Yep, i’m still trying to get this blog thing going, i feel like and idiot at times, cause all the words are there in my head and i am very out spoken but then when my fingers touch the dang keyboard i get nothing, so i feel like i am repeating my self by just typing what is in my head right now, this very moment.
Sitting here writing out Christmas cards to family , especially my daughter and my 4 gran-children back home in Australia. The last time i saw my Daughter was back in 2006 when my gran-son (Shawn Jr) was born , we were there for his birth. Not only was that a very special moment it was also the first time we met my 2 gran-daughters ( Tanisha and Brianna). It was my husband, my youngest son and myself that saved for over 2 years to go back home just for a visit. We planned on going to see my Bro and a couple of my Best friends but i didn’t work out that way, which i am happy about seeing my gran-babies but i do miss my bro. It was a planned 2 weeks that we spent with my daughter (how i do wish it was longer) and it was wonderful, joyful and a great deal of fun. Now being December 2013 i sit here thinking about how i could see them again.
It’s hard when both my husband and i work 90% of the time just to make ends meet, paying bills, making sure the Mortgage is payed every month and always having food in the house, with having 8 kids between us at one point or another we need to stock our pantry lol. Now that there all adults and having their own lives it’s little easier on the grocery bill.

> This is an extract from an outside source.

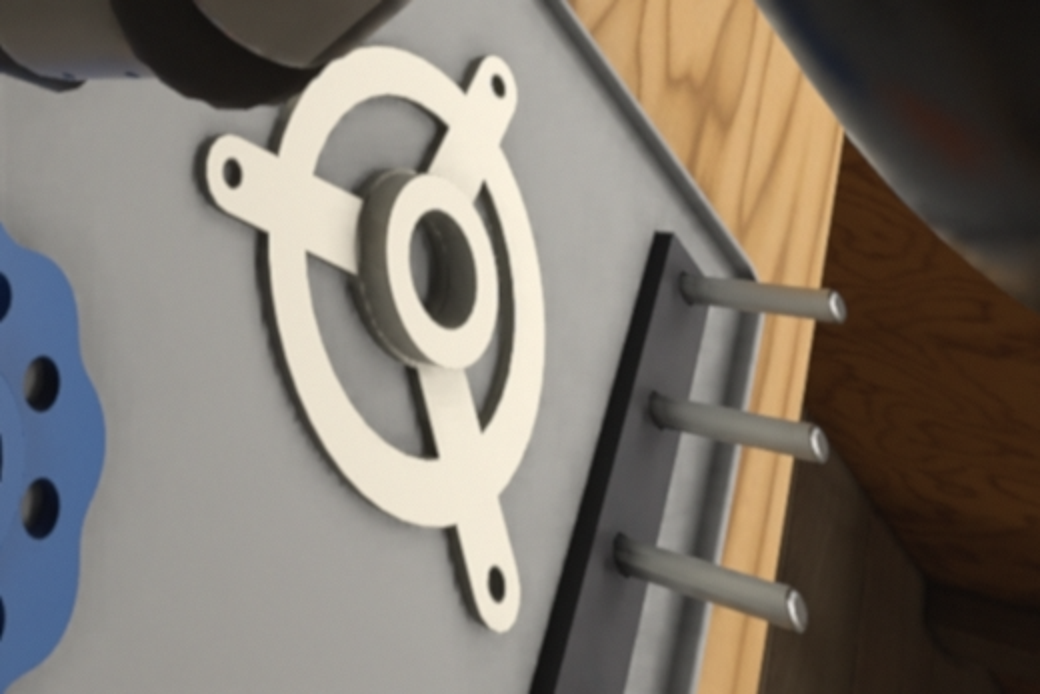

My husband and i thought that once the kids are all out of the house then we can save and go back and visit home again, well that’s not going to happen for a very long time, due to his job and me having to be part time we seem to be experiencing Deja Vu. Sad but true, i’m not complaining cause i know that there a great deal of other people experiencing the same or possibly worst than we are.
People in general make me think more and more about how they can afford things, how can they keep up with “Jone’s”? we don’t even have a credit card and we are struggling, we don’t go to the movies, we don’t go out to dinners, we don’ t drink alcohol , except on special occasions which would a wine or a beer, we don’t do any kind of drug, “yeh, yeh” your probably thinking that i’m lying , we’ll i’m not lying , and i really don’t give a rats ar%$#@ what any one thinks about that, because i know that i am clean and i am content with that , i don’t need to prove to any one any thing , and i also don’t need some thing to calm me down cause i’m stressed or in pain, i deal with it. I have dealt with pain before, cancer was my first stress and i dealt with it, then my first husband was killed in an motor cycle accident, i had to deal with that, i also had 5 children and as a mother i was responsible for them, Oh yeh i could have been a useless parent but i wasn’t, then having to deal with cervical cancer but i deal with it. Again i always tell myself and i have told my children that no matter how bad you think your life is, there is some one out there that has or is going though worse than yourself.
lol, Maybe next time i put fingers to keyboard it might not take me a month or so to start typing but then again it all depends on work , life and family and all 3 are very important in every ones lives.
“Ok my brain just stopped working”, i know i am suppose to write about certain things but really with my random thoughts and i seem to have a problem where if i stay on one subject it turns into about 5 or more subjects, i , myself think it’s quite funny and yet sad at the same time, but if i can keep up with it any one can , Hmm or can they. lol i do have to laugh at myself.